The exterior of a health care facility in San Jose
Santa Clara County is trying to locate the Medi-Cal residents who dropped out of the system to re-enroll as many as possible. File Photo.

Low-income residents in Santa Clara County are losing their state-sponsored health care at a time when the public hospital system is experiencing unprecedented demand for services.

Medi-Cal members dropped from 458,000 to 425,000 in the county between June 2023 to January, according to a report released last month. Yet the Social Security Administration said these numbers are comparable to pre-pandemic levels, while health advocates said insuring people will be crucial to avoiding already overcrowded emergency rooms at local hospitals.

“The numbers are actually normal and mirror what they were before the pandemic, which is shocking to us too because we thought we had all this loss of contact,” Manuel Garcia, a Social Services Agency eligibility worker, told San José Spotlight. “We thought there would be higher discontinuance rates. We have been able to stay at an average level.”

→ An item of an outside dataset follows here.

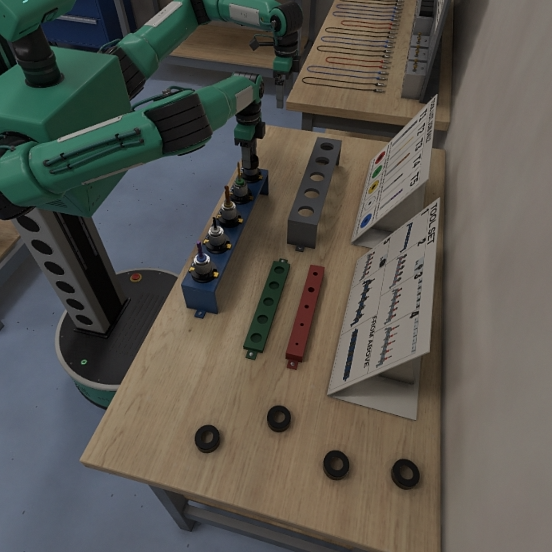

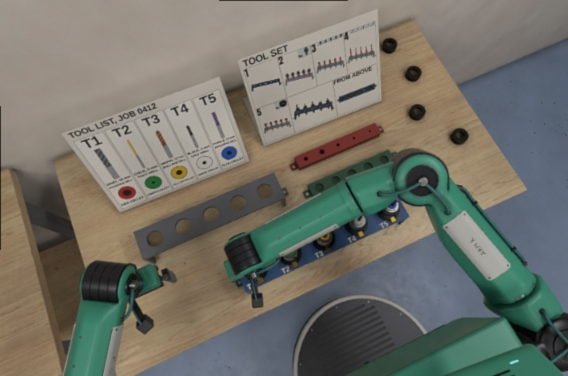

Officials at the agency said total membership has continued to trend downward after January, but noted that may be due to residents applying for a Covered California plan.

While total membership consistently declined, the number of discontinued individuals also sharply declined from 7,224 in November to 2,851 in January.

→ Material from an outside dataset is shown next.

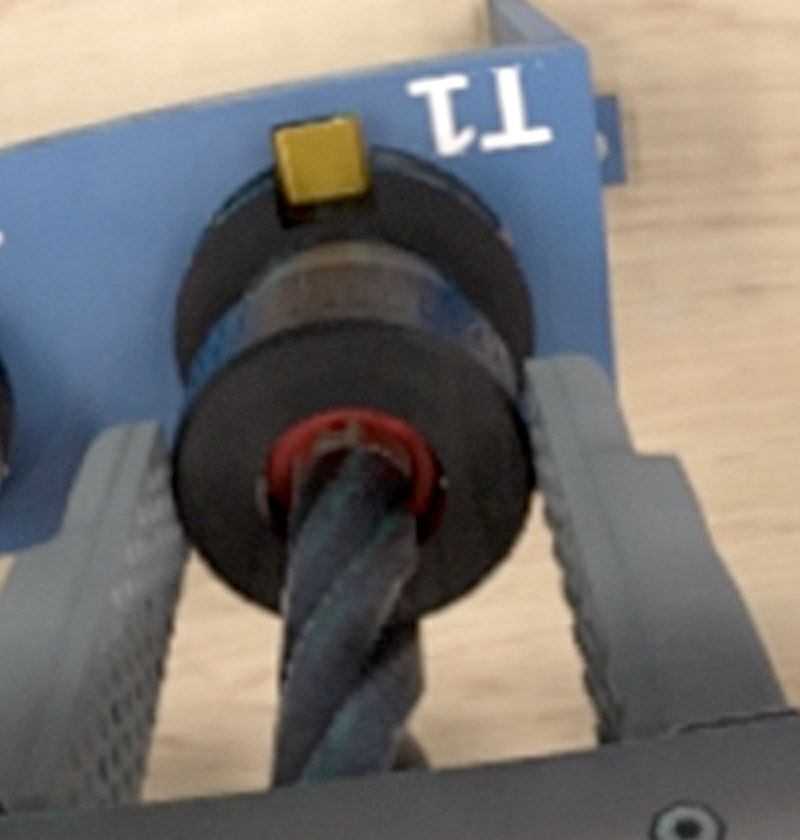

Bob Brownstein, a strategic advisor with Working Partnerships USA, is coordinating Medi-Cal outreach for the county. He said the main cause for the decrease was the official end of the pandemic, during which residents stayed on Medi-Cal on a rolling basis without needing to re-enroll.

Once the state of emergency ended, roughly 400,000 residents had to re-enroll and the county needed to determine if they qualified for Medi-Cal, he said.

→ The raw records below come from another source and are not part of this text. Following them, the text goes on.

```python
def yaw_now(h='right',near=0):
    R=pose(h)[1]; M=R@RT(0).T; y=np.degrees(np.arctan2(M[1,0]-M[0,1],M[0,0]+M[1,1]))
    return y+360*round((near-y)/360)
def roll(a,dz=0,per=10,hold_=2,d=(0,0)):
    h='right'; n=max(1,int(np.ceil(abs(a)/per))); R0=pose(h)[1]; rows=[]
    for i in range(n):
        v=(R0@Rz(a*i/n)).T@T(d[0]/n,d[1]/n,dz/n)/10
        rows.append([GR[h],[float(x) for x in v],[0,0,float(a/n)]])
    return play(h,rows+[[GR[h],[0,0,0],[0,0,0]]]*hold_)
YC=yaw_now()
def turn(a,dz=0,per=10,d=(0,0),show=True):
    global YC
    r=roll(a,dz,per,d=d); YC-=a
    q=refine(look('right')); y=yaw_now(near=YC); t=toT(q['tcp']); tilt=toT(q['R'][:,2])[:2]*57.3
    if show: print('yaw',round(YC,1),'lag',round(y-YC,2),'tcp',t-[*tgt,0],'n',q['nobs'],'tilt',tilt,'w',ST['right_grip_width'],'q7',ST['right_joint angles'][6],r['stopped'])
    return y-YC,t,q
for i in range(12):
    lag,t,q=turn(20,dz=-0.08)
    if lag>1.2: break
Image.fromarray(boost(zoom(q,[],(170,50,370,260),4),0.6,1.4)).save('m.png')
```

“The reason you’re seeing people falling off every month is because people’s month of enrollment came up and that’s the time you’re supposed to be re-enrolling and if there’s a problem, that’s when it manifests,” Brownstein told San José Spotlight.

Most county Medi-Cal recipients have stayed on top of their enrollment status, Brownstein said, but about 20% of them are hard to reach.

He led a countywide effort two months ago to visit a list of residents who hadn’t responded to re-enrolling. Brownstein and community canvassers knocked on more than 100 doors and only found seven Medi-Cal members who might be eligible to re-enroll — a testament to how difficult it’s been to reach people.

Santa Clara Valley Healthcare CEO Paul Lorenz said the county health system depends on timely reimbursement for care provided to patients, and that the county health system screens incoming patients for Medi-Cal eligibility.

“Medical coverage, like any coverage for an individual, is important so people have the ability to access health care on a regular basis, including primary and preventative health care,” Lorenz told San José Spotlight. “In situations where they have an urgent need, they can seek care in the appropriate setting — for example, urgent care instead of an emergency room.”

The drop in Medi-Cal recipients comes amid plans to end trauma, stroke and heart attack services at Regional Medical Center in East San Jose. While owner HCA Healthcare cites financial strain as the reason for the Aug. 12 end in services, county doctors warn it could cause a 70% surge in trauma patients — about 2,600 cases per year — being admitted to Santa Clara Valley Medical Center (VMC) eight miles away. VMC has a history of being ill-equipped and under-resourced, and physicians fear ambulance service will be spread thin and break the county health system.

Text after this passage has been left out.